Like any human being, you are made up of trillions of cells, most of which are constantly dividing. As you read this text, many of your cells are dividing, and each division carries the risk of generating a mutation in the DNA. While most mutations are harmless or correctable, some may give the cell the ability to proliferate uncontrollably, resulting in cancer.
Tumor cells are selfish entities that seek immortality, while threatening the life of the body they inhabit. If, on the one hand, thanks to advances in science it is much easier to survive cancer today, on the other hand, it is increasingly common to have this disease. New estimates suggest that in the coming decades, one in two people will be diagnosed with a malignant tumor at some point in their lives.
Although factors related to our lifestyle influence the increase in cases, the main responsible for this incidence is our increasing life expectancy. The probability of developing cancer grows as cells divide and accumulate mutations, which occurs predominantly as we age: about 60% of cases affect people over 65 years of age. According to this reasoning, animals that have more cells than humans and that live longer should have a higher risk of developing cancer, and the opposite would also be true.

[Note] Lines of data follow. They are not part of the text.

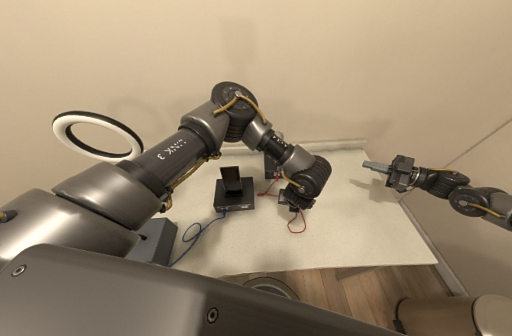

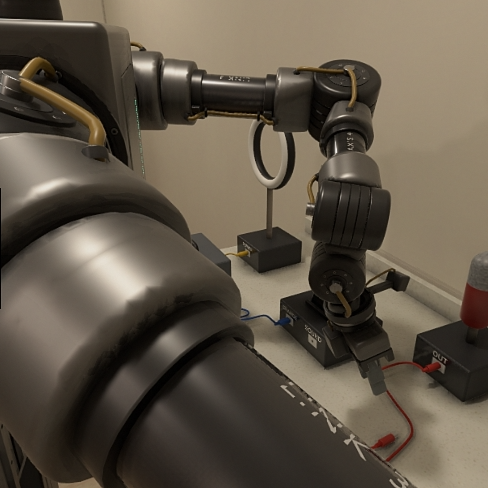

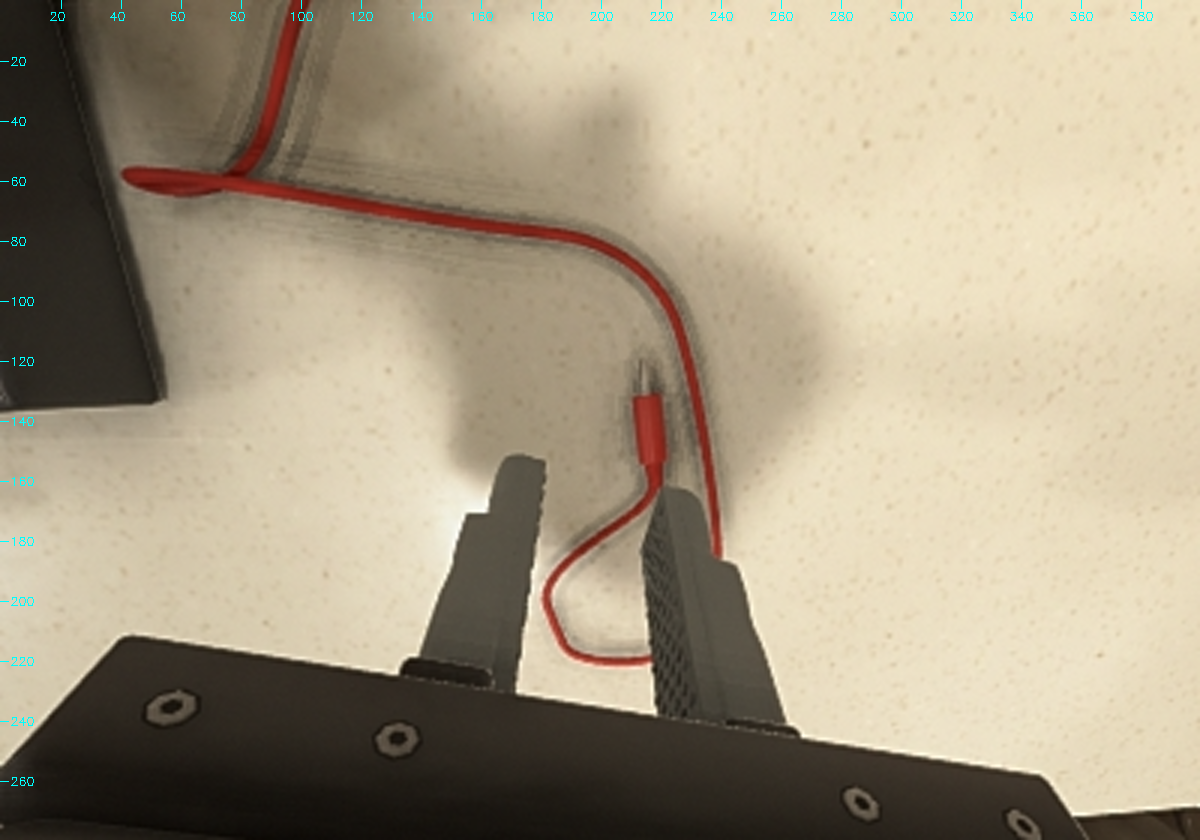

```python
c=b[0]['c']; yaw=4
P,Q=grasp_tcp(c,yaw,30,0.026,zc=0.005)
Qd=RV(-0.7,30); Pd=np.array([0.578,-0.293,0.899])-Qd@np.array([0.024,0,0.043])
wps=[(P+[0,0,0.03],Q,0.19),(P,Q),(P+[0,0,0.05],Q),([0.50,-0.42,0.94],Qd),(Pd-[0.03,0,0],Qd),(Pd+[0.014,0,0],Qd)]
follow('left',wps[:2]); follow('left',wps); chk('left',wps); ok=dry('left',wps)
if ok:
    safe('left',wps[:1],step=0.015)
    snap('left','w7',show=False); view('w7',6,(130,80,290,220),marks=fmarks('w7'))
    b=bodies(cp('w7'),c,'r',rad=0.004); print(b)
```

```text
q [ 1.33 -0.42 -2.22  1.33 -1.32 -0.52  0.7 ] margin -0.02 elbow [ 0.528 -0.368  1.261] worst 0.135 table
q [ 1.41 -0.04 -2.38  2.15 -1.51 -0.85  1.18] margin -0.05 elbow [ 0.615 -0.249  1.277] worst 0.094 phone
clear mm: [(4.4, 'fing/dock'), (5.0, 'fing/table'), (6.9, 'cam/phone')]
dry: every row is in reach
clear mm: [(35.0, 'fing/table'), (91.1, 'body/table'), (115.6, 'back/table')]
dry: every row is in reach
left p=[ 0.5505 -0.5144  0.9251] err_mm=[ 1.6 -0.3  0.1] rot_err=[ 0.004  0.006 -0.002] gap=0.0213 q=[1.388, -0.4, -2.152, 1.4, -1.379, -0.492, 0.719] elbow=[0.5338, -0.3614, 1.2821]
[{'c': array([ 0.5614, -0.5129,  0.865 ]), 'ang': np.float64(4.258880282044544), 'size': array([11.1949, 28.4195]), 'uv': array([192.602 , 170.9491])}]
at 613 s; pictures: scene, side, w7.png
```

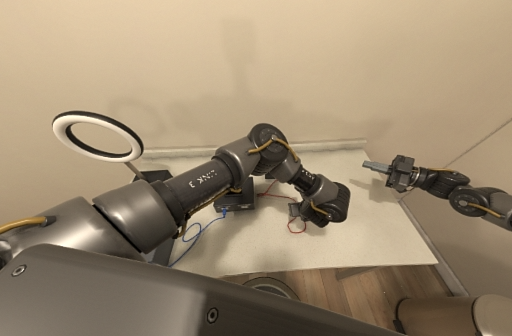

Surprisingly, that’s not how it works. Nearly 50 years ago, British researcher Richard Peto observed that, despite mice having 1,000 times fewer cells than humans and a life expectancy 30 times shorter than ours, the risk of mice and humans developing cancer was similar. This observation became known as the Peto Paradox.
This paradox can be observed in several animal families. The Greenland whale, for example, weighs 100 tons and lives over 200 years, but there are no records of a malignant tumor in this species. Researchers have recently discovered changes in your cells in genes associated with DNA repair and the regulation of cell division and metabolism. Similarly, the humpback whale has gene duplications that may favor the death of tumor cells and the activation of the immune system.

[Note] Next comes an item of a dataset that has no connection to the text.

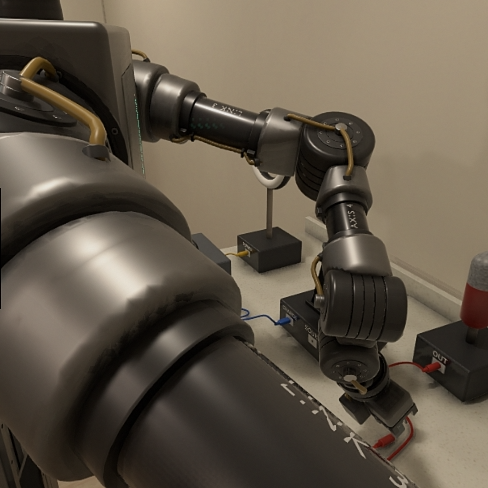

Already in elephants, whose cancer rate is only 5%, many extra copies of a tumor suppressor gene, called TP53 – it encodes the production of the p53 protein, the main regulator of our cell division cycles, “the guardian of the genome”. DNA damage activates such a protein, which will trigger a sequence of events in the cell in an attempt to repair the damaged DNA, stop cell growth, or cause the modified cell to die, preventing it from dividing and passing on acquired mutations. In elephants, if one copy of this gene becomes inactive, there are many others that can take over and protect the organism.

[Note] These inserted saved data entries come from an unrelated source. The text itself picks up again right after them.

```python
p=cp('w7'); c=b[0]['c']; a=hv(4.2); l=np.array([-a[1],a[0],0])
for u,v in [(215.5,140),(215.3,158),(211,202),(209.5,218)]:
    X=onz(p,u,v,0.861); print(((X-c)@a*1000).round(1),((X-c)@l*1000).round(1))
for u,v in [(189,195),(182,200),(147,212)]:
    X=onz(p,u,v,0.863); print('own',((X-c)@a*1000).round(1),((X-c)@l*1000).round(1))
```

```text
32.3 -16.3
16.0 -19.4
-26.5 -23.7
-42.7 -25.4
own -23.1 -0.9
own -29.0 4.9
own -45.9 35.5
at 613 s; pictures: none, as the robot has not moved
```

In recent years, data on tumor rates and cell function in several species of the animal kingdom have helped us to understand the important role of evolution in the development of cancer. It is believed that large, long-lived animals needed to develop compensatory adaptations so that their robust numbers of cells could continue dividing for decades without generating tumors.
Evolution may also explain why some mammals have higher rates of cancer than others, and the key to the answers may lie in pregnancy. In some placental mammals, such as humans, the fetal part of the placenta invades maternal tissue to reach the blood vessels of the uterus and obtain nutrition for the fetus. There are great similarities between the invasion of the uterine placentas and that of cancer in the tissues of the body, and animals with this type of placental invasion are more likely to develop more invasive tumors.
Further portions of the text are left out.